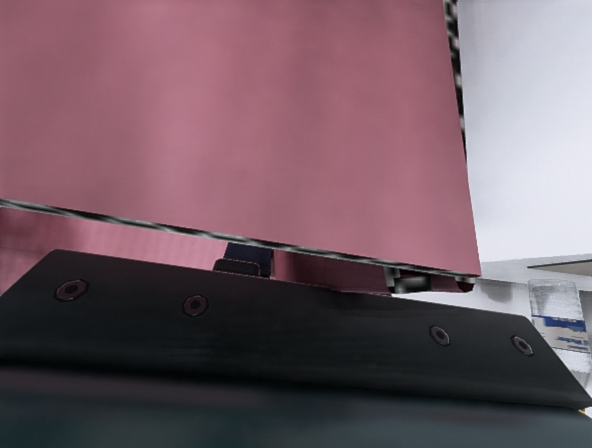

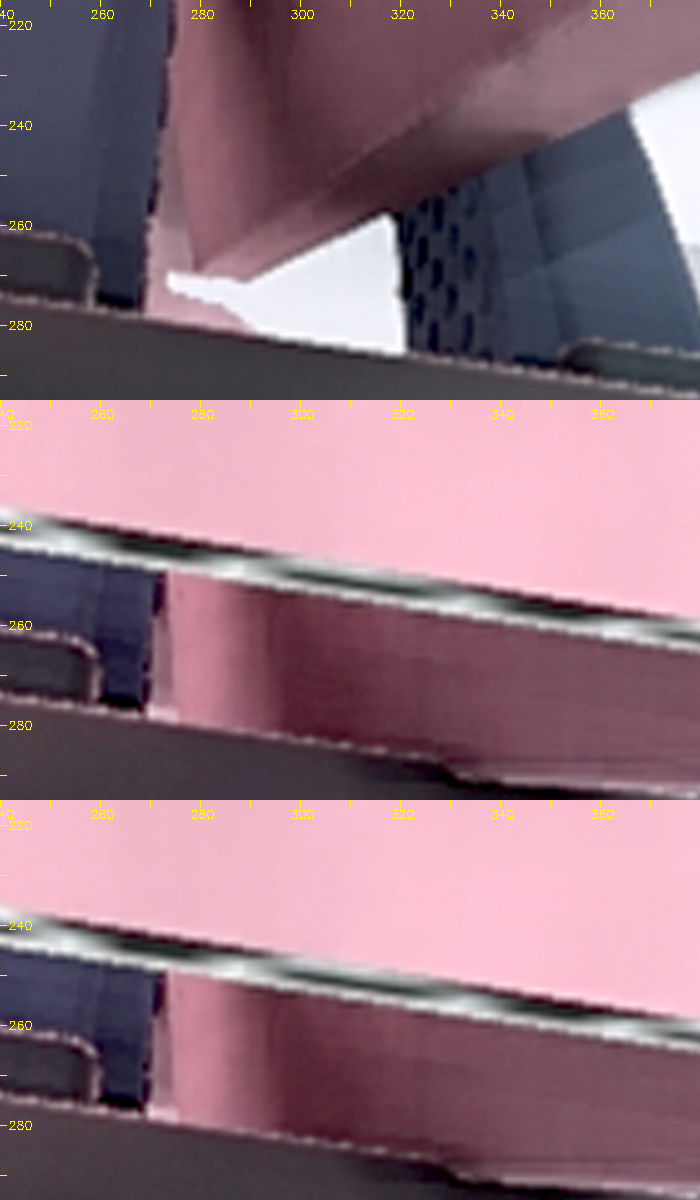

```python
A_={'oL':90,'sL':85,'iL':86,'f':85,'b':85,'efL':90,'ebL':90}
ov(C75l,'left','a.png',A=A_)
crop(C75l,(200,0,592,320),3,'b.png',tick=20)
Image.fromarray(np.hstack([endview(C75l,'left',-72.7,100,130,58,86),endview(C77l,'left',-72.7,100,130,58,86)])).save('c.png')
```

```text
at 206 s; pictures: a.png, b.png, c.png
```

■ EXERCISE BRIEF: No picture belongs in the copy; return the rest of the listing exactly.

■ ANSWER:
```python
A_={'oL':90,'sL':85,'iL':86,'f':85,'b':85,'efL':90,'ebL':90}
ov(C75l,'left','a.png',A=A_)
crop(C75l,(200,0,592,320),3,'b.png',tick=20)
Image.fromarray(np.hstack([endview(C75l,'left',-72.7,100,130,58,86),endview(C77l,'left',-72.7,100,130,58,86)])).save('c.png')
```

```text
at 206 s; pictures: a.png, b.png, c.png
```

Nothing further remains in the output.